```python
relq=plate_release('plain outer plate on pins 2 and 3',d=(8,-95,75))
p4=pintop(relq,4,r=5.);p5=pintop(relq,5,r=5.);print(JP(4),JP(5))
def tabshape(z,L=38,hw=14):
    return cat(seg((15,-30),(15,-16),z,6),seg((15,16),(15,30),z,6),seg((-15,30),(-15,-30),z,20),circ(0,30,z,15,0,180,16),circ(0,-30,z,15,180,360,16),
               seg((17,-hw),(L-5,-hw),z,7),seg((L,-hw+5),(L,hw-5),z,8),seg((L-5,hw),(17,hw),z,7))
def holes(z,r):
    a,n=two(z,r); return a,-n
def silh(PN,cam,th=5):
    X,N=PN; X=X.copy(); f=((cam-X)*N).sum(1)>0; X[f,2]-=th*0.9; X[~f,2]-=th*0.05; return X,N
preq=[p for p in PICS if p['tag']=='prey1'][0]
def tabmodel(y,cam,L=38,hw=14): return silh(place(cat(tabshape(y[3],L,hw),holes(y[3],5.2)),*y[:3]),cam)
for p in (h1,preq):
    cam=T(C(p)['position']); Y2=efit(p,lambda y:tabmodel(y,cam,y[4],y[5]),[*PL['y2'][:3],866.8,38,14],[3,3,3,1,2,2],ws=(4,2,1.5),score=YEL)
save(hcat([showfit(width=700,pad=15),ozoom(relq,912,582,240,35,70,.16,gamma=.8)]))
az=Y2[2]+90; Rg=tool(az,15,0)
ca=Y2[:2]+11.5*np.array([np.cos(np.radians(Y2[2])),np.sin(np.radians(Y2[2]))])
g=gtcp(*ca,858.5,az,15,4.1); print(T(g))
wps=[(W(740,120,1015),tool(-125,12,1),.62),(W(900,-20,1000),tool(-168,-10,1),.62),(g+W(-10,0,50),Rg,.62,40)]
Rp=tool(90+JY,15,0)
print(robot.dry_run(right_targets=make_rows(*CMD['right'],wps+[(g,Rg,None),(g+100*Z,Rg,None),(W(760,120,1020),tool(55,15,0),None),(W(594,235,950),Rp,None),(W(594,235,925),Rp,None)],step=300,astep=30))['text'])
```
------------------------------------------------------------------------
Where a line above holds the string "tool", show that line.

az=Y2[2]+90; Rg=tool(az,15,0)
wps=[(W(740,120,1015),tool(-125,12,1),.62),(W(900,-20,1000),tool(-168,-10,1),.62),(g+W(-10,0,50),Rg,.62,40)]
Rp=tool(90+JY,15,0)
print(robot.dry_run(right_targets=make_rows(*CMD['right'],wps+[(g,Rg,None),(g+100*Z,Rg,None),(W(760,120,1020),tool(55,15,0),None),(W(594,235,950),Rp,None),(W(594,235,925),Rp,None)],step=300,astep=30))['text'])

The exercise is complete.